Willkommen im Mainstream, Homiez!


HipHop war vielleicht die dominierende Jugendkultur der letzten 15, 20 Jahre. Für Menschen, die qua eigener Sozialisation irgendeine Form von Rockmusik und einigermaßen normal geschnittene Hosen bevorzugen, war diese Zeit eine schwere Prüfung. Jugendliche, die im Englischunterricht keinen einzigen geraden englischen Satz über die Lippen bekamen, fuchtelten mit den Armen, machten unter obskuren Fingerverrenkungen einen auf Ganzböserjunge und parlierten dazu fließend kryptische Fachausdrücke in annähernd jenem Idiom, das ihnen doch eigentlich ein komplettes Rätsel war.
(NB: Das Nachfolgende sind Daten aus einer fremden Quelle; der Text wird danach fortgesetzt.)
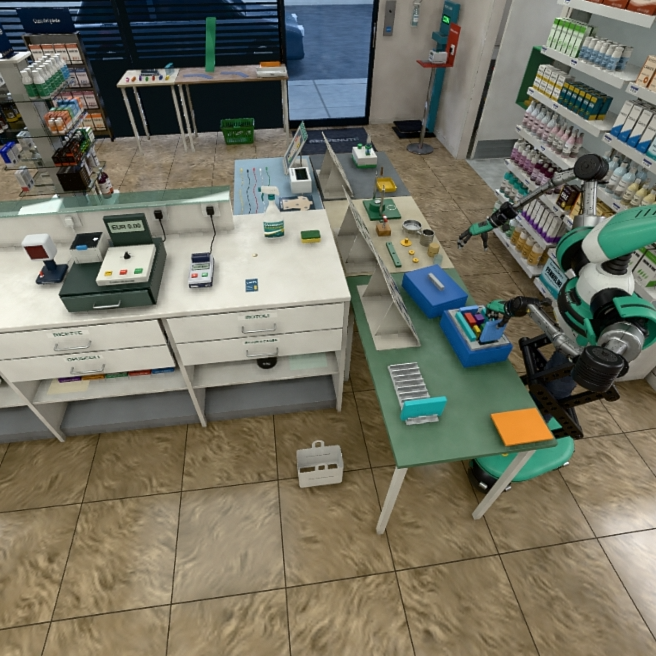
Sie waren enttäuscht, wenn der Jugendrichter es wegen Dauerkiffen und/oder Graffittisprüherei bei einer Ermahnung beließ oder ihnen Sozialstunden aufbrummte, anstatt sie, wie ihre US-Vorbilder in den Knast zu stecken. Dazu trugen sie Kleidung, die sie in jedem anderen Jahrhundert vermutlich als Angehörige des fahrenden Volkes der Gaukler ausgewiesen hätte.
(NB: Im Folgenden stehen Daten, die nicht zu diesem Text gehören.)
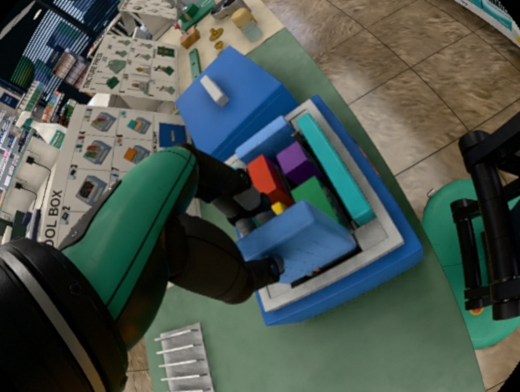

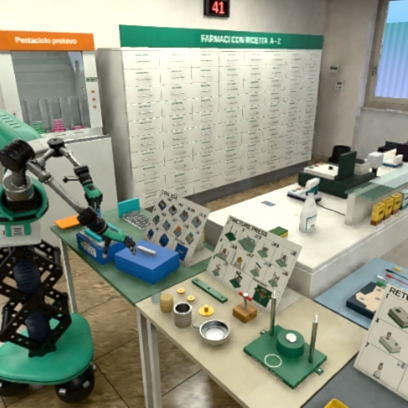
Als alter Rockfan, der auch mit dem gleichermaßen beliebten Technogewummse nichts anfangen konnte, fühlte man sich wie ein lebendes Museumsstück, sofern man sich nicht rechtzeitig in eine exklusive Nische geflüchtet hatte wie Post-, Progressive-, Kraut-, Art-Rock, RIO oder gar Zeuhl. Einzig die trinkfesten Jungs von der Metalfront schafften es, vor allem dank gemeinsamer Codes und ihrer Festivals trotz Kommerzialisierung als mehr oder minder konsistente Szene einigermaßen glaubwürdig zu bleiben. Ansonsten war auch härtere Rockmusik so sehr Teil des Mainstreams geworden, dass seit einiger Zeit CSU-Politiker mit AC/DC-Shirts und Banker auf Motörhead-Konzerten kein unvertrauter Anblick mehr sind. Mit Rebellion hat das gekonnte Gitarrengelärme noch ungefähr so viel zu tun wie das wochenendliche Harley-Gekarze mittelalter mittlerer Manager.
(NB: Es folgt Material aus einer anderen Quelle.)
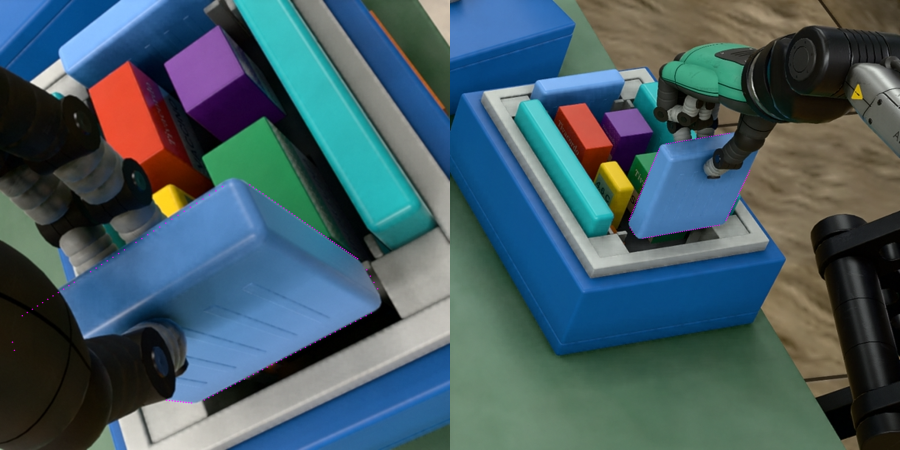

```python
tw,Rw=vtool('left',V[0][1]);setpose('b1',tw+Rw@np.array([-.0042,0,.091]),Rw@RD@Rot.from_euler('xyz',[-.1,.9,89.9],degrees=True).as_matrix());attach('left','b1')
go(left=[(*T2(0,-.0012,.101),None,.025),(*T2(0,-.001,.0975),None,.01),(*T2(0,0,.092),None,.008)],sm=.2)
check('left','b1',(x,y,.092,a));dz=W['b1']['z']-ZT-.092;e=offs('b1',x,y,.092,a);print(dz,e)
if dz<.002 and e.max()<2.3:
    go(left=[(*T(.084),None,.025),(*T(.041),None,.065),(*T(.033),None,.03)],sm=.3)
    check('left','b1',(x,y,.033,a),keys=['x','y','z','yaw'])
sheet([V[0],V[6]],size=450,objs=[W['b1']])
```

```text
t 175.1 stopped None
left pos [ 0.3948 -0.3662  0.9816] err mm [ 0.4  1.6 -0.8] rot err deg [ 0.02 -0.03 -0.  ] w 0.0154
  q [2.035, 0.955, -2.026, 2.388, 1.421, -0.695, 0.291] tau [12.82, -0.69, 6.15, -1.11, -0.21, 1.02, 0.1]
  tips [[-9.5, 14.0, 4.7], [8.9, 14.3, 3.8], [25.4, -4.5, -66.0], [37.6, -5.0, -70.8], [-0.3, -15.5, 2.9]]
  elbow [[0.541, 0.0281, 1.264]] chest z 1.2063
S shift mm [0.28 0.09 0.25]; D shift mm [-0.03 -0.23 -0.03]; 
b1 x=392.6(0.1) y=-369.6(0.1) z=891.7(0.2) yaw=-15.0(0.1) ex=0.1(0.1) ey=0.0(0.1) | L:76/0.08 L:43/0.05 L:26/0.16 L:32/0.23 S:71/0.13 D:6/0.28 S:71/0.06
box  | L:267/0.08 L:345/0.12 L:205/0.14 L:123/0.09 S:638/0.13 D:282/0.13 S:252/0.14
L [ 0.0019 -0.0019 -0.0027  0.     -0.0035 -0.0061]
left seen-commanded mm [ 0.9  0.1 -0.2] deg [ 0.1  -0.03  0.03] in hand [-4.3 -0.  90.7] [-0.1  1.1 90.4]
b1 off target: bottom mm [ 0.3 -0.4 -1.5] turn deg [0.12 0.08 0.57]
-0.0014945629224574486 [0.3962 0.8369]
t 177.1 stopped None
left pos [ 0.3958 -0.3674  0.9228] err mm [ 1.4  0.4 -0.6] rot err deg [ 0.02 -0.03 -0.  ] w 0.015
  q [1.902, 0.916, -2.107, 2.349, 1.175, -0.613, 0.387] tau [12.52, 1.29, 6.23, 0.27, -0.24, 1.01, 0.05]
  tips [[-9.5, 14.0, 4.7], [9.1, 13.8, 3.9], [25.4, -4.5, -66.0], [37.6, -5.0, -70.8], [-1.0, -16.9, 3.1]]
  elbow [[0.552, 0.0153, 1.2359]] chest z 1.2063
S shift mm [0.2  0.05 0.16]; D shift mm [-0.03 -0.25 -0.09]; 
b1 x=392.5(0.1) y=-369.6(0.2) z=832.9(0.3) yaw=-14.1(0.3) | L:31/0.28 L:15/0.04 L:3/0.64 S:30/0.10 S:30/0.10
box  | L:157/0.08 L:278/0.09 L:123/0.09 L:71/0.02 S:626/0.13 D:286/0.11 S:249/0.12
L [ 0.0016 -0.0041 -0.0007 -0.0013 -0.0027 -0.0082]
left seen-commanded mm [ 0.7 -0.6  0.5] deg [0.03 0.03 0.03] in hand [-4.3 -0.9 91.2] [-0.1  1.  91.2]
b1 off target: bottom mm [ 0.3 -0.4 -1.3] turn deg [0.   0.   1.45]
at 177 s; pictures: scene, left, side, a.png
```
Man kann verstehen, dass HipHop auch in Deutschland zur Projektionsfläche vor allem von Jugendlichen aus Migrantenfamilien wurde. Aus der schwarzen Subkultur kommend, droschen die Rapper dem vorwiegend weißen Establishment ihre Verachtung um die Ohren. Später, als Gangsta-Rap populär wurde, stellte man einen absurd neureichen Lebensstil zur Schau, der alle Attribute der Konsumgesellschaft zusammenraffte und noch einmal grotesk übersteigerte. HipHop funktionierte in dieser Form vor allem als Erzählung des rasanten sozialen Aufstiegs, der jedem winkte, der möglichst glaubwürdig über seine Underdog-Herkunft zu berichten wusste. Ein paar Schusswunden, ein paar Jahre Bau und sonstige Narben, die vom harten Leben im Ghetto kündeten, konnten dabei durchaus hilfreich sein.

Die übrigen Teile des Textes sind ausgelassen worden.